You can do other things with feeds, too. I've collated a few of my personal feeds into a Lifestream that updates automatically. It's a very convenient hands-off diary.

Companies like Twitter and Facebook have been trying to figure out if they should monetize feeds. They already inject ads into their main user interfaces (into Facebook's users' walls, and onto the Twitter timeline, for example), but what should they do about the feeds for the same information? So far, they've left feeds alone.

This week, Delicious tried injecting ads into its users' bookmarks feeds. The bookmarks feeds are activity feeds, because they reflect actions that the users have taken. On Delicious, users bookmark sites that they find noteworthy. So these new ads are clearly marked as Sponsored items, because otherwise it would look like everyone suddenly explicitly bookmarked the ad's product. That'd be straight up deception.

Still, there are problems with the way that Delicious is embedding ads into their users' activity feeds. To ensure that the ads are at the top of the list, they're always coded with a pubDate ("Published Date") of the current time. This goes against the original intent of these feeds, where each item's pubDate doesn't change if there's no actual change to the item itself. Old ads should get old, too.

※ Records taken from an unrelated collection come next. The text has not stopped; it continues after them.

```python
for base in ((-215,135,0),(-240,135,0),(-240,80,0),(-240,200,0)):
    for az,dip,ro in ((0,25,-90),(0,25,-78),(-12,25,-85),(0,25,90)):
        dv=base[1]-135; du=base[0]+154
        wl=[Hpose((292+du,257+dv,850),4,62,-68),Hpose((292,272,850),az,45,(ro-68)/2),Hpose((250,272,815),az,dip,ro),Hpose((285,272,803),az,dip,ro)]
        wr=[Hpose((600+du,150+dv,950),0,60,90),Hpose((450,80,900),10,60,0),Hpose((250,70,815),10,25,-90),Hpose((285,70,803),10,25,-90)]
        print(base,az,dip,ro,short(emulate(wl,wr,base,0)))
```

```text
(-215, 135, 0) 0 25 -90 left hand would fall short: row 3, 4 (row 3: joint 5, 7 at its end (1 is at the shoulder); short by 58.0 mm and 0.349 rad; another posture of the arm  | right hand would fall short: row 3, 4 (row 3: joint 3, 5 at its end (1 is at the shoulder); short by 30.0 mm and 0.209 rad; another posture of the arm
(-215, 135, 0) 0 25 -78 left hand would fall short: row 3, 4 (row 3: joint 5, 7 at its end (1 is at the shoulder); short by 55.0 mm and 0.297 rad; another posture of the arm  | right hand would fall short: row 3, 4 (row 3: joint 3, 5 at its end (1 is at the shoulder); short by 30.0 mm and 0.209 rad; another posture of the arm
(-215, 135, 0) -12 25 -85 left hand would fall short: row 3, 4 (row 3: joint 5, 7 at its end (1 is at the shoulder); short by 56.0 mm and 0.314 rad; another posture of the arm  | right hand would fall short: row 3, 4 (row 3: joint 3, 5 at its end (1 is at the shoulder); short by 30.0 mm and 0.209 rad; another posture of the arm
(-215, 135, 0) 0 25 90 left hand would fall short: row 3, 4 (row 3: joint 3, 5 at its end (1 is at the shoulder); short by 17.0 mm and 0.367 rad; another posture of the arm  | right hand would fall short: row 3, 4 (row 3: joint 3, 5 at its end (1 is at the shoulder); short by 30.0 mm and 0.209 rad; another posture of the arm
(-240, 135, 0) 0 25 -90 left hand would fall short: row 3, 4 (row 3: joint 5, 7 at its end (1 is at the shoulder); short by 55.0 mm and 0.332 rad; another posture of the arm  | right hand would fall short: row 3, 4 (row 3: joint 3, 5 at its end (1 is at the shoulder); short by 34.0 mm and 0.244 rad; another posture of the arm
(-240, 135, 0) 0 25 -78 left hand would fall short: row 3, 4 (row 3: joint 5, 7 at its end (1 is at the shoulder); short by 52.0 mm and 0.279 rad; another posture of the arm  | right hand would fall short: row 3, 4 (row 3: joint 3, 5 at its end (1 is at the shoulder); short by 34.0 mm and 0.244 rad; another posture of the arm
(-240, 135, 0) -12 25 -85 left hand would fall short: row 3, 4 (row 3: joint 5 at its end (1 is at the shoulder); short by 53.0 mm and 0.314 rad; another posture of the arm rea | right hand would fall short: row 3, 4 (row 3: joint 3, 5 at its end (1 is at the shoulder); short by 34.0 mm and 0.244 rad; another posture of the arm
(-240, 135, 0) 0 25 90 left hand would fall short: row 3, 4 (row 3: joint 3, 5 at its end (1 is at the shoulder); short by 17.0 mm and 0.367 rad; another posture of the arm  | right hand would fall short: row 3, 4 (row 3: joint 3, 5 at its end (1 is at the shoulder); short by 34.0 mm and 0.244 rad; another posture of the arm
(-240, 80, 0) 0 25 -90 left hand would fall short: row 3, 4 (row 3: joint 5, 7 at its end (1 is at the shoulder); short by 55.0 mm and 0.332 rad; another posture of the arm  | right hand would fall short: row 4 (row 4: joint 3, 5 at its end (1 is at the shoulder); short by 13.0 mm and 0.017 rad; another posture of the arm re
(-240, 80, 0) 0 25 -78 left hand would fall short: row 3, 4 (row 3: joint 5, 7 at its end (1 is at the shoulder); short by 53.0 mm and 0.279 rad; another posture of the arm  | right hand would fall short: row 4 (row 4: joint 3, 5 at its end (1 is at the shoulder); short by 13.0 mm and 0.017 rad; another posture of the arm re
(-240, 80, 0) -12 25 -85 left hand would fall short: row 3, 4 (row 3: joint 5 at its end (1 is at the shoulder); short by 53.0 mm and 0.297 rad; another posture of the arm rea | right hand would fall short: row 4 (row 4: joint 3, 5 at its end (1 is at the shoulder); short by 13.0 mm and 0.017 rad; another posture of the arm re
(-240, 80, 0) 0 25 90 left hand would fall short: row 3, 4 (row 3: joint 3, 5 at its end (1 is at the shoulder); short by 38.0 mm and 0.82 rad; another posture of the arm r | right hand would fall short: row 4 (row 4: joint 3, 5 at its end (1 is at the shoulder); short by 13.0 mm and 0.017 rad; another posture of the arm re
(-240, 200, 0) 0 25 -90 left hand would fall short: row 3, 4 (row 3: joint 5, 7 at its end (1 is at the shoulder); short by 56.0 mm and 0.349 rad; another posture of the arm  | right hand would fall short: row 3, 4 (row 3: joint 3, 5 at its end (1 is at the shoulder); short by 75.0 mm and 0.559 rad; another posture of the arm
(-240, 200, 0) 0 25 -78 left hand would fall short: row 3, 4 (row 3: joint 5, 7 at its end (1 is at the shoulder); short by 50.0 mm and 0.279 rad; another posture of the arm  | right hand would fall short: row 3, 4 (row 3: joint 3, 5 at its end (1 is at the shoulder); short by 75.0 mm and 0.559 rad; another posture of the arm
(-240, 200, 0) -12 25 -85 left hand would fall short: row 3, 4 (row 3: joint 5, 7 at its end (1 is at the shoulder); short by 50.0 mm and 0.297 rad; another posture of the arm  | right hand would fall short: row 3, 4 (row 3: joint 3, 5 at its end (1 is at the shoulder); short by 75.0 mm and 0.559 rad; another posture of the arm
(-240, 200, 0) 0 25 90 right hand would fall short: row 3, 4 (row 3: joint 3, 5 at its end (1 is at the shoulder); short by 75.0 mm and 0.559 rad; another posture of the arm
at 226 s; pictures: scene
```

Instead what happens is that every time the feed is fetched, since there's always a "new" item (the same old ad, but with a new, just-now pubDate), is that Delicious can no longer return HTTP code 304, which means, "I'm not providing the feed again, it hasn't changed since the last time you got it."

This is causing Delicious to be slammed with having to deliver full feeds for every request, and for all the clients to have to process what look like brand-new feeds. Beyond that, people who auto-tweet what they bookmark are all inadvertently tweeting ads now.

How did I discover this in the first place? My Lifestream started journalling that I've been repeatedly bookmarking the same ad over and over again.

That's not the way to monetize activity feeds.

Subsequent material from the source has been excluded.